Efforts to unify Catholics through the metaphor of the “seamless garment” of Catholic social teaching have only met with partisan responses. Liberal Catholics interpret the unity in terms of equivalency, as if caring for the poor absolved one of responsibility to defend the un-born; conservative Catholics interpret the unity in terms of hierarchy, as if defending the unborn absolves them of the “lesser” good of caring for the poor. Efforts to close these loopholes through the idea of a “consistent life ethic” have failed to correct liberal and conservative inconsistencies.[5] Perhaps Leo was more prophetic than he knew: this partisan, politicized Catholicism reflects nothing if not the triumph of “private judgment,” the freedom to fashion a Catholicism to suit our own personal preferences. This is the triumph of Americanism in our own time.

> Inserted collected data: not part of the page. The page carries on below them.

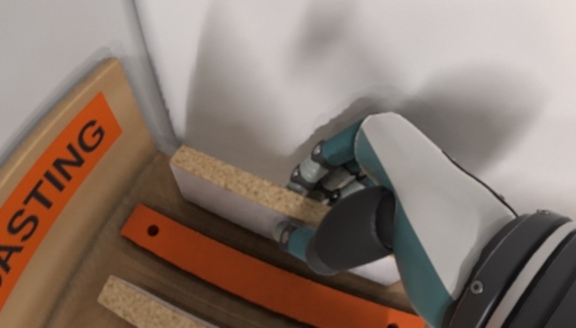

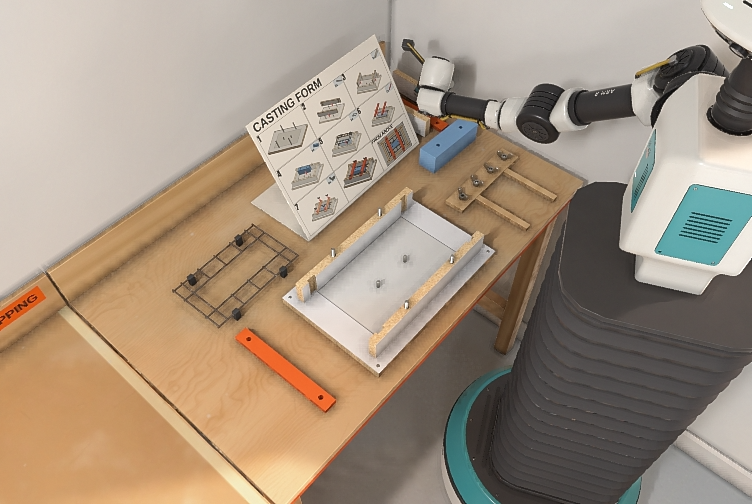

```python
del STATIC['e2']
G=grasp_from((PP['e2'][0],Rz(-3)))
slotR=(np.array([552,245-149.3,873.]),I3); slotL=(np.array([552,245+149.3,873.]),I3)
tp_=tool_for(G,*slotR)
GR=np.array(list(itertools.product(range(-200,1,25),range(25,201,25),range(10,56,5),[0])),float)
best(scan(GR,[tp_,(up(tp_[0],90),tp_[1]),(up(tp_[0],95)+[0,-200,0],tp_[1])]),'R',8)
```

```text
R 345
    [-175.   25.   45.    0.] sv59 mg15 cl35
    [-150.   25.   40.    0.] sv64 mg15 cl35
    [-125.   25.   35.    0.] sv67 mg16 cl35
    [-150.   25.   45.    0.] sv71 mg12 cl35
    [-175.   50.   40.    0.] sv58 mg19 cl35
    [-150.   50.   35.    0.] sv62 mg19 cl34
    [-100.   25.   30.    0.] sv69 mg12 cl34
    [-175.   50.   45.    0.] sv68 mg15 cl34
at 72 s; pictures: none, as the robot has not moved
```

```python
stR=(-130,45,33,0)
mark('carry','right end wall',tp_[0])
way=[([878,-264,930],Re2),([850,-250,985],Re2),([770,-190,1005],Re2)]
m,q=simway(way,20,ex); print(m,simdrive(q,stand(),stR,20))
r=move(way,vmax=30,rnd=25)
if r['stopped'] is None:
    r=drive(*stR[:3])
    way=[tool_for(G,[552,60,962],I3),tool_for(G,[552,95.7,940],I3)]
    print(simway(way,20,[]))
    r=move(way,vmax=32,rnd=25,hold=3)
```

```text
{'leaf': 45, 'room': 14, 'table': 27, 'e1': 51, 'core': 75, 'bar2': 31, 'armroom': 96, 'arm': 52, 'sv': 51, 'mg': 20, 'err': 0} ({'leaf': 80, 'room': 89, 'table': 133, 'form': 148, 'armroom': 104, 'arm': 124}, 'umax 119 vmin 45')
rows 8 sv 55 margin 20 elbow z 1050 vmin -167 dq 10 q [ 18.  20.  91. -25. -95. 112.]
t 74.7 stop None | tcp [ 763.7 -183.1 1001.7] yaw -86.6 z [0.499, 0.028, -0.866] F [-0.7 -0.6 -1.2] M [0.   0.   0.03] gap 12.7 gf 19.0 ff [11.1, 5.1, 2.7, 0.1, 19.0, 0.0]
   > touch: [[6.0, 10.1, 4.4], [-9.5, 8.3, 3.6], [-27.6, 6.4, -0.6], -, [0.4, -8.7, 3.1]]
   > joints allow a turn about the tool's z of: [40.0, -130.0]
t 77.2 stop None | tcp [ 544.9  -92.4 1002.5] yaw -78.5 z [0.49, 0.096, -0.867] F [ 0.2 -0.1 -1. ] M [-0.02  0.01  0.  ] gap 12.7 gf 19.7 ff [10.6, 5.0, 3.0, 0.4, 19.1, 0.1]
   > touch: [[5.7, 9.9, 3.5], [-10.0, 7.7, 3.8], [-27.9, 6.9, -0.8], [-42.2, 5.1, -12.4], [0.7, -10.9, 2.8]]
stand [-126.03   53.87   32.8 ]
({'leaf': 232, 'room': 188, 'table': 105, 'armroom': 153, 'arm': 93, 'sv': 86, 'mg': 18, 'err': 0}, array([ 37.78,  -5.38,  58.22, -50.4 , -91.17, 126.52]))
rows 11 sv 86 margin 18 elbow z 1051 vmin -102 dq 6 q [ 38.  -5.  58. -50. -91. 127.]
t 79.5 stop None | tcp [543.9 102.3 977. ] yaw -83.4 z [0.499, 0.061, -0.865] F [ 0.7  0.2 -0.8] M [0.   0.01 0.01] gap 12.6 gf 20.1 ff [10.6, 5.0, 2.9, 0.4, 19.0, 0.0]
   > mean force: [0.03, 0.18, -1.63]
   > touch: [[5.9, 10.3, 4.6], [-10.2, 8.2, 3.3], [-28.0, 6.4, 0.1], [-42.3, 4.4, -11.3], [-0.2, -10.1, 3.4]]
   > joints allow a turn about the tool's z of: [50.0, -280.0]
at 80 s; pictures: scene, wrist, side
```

So what, to the Catholic, is the Fourth of July? Looking back, it is a day of gratitude to a country that provided a home for millions of uprooted immigrants and enabled them, for a time, to recreate authentic Catholic communities in America. Looking forward, it is gratitude for the freedom to recreate communities of faith once again—different communities under different circumstances, but part of a tradition of Catholic life ever recreating itself in continuity with the enduring truths of the faith. In America, this recreation will inevitably be, in part, a political task, for communities are never purely private. The forces undermining Catholic culture have never been only cultural, but always also political, social and economic; they must be met with appropriate counterforce. Catholics capable of seeing beyond our current political polarization should also be able to see that if American political freedom means anything it means the ability to envision and enact political alternatives, even alternative political parties. As we contemplate the Fourth of July, it is time for Catholics once more to declare their independence.